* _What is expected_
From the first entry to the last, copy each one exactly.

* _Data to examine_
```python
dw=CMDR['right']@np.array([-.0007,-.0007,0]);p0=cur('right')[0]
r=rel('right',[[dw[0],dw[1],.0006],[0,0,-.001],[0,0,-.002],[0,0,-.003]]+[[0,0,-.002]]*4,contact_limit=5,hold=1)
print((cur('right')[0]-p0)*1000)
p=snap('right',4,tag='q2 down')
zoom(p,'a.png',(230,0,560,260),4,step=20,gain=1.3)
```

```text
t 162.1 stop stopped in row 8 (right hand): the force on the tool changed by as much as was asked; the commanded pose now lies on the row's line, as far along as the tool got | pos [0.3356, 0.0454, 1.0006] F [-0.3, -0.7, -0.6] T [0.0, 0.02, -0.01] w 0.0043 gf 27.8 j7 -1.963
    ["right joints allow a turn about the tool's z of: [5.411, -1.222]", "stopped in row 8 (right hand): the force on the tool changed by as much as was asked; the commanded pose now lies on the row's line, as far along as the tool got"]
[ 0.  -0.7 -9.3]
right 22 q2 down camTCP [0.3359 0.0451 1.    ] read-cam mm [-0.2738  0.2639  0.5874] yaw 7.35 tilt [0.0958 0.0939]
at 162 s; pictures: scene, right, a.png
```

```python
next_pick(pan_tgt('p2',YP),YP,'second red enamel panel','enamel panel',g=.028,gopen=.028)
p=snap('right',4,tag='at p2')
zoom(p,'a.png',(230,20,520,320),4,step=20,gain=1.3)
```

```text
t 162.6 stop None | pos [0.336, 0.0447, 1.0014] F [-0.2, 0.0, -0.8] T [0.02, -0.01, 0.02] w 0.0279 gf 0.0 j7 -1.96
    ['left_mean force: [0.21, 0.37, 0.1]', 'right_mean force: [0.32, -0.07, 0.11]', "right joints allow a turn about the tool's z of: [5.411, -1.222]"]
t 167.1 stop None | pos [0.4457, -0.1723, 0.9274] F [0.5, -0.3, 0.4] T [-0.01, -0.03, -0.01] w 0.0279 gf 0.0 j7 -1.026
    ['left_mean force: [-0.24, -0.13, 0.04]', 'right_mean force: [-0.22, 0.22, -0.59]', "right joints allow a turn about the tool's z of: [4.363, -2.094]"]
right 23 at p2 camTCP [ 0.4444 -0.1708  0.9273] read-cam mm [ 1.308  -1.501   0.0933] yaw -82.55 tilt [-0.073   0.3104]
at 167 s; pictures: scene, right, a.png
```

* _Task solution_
```python
dw=CMDR['right']@np.array([-.0007,-.0007,0]);p0=cur('right')[0]
r=rel('right',[[dw[0],dw[1],.0006],[0,0,-.001],[0,0,-.002],[0,0,-.003]]+[[0,0,-.002]]*4,contact_limit=5,hold=1)
print((cur('right')[0]-p0)*1000)
p=snap('right',4,tag='q2 down')
zoom(p,'a.png',(230,0,560,260),4,step=20,gain=1.3)
```

```text
t 162.1 stop stopped in row 8 (right hand): the force on the tool changed by as much as was asked; the commanded pose now lies on the row's line, as far along as the tool got | pos [0.3356, 0.0454, 1.0006] F [-0.3, -0.7, -0.6] T [0.0, 0.02, -0.01] w 0.0043 gf 27.8 j7 -1.963
    ["right joints allow a turn about the tool's z of: [5.411, -1.222]", "stopped in row 8 (right hand): the force on the tool changed by as much as was asked; the commanded pose now lies on the row's line, as far along as the tool got"]
[ 0.  -0.7 -9.3]
right 22 q2 down camTCP [0.3359 0.0451 1.    ] read-cam mm [-0.2738  0.2639  0.5874] yaw 7.35 tilt [0.0958 0.0939]
at 162 s; pictures: scene, right, a.png
```

```python
next_pick(pan_tgt('p2',YP),YP,'second red enamel panel','enamel panel',g=.028,gopen=.028)
p=snap('right',4,tag='at p2')
zoom(p,'a.png',(230,20,520,320),4,step=20,gain=1.3)
```

```text
t 162.6 stop None | pos [0.336, 0.0447, 1.0014] F [-0.2, 0.0, -0.8] T [0.02, -0.01, 0.02] w 0.0279 gf 0.0 j7 -1.96
    ['left_mean force: [0.21, 0.37, 0.1]', 'right_mean force: [0.32, -0.07, 0.11]', "right joints allow a turn about the tool's z of: [5.411, -1.222]"]
t 167.1 stop None | pos [0.4457, -0.1723, 0.9274] F [0.5, -0.3, 0.4] T [-0.01, -0.03, -0.01] w 0.0279 gf 0.0 j7 -1.026
    ['left_mean force: [-0.24, -0.13, 0.04]', 'right_mean force: [-0.22, 0.22, -0.59]', "right joints allow a turn about the tool's z of: [4.363, -2.094]"]
right 23 at p2 camTCP [ 0.4444 -0.1708  0.9273] read-cam mm [ 1.308  -1.501   0.0933] yaw -82.55 tilt [-0.073   0.3104]
at 167 s; pictures: scene, right, a.png
```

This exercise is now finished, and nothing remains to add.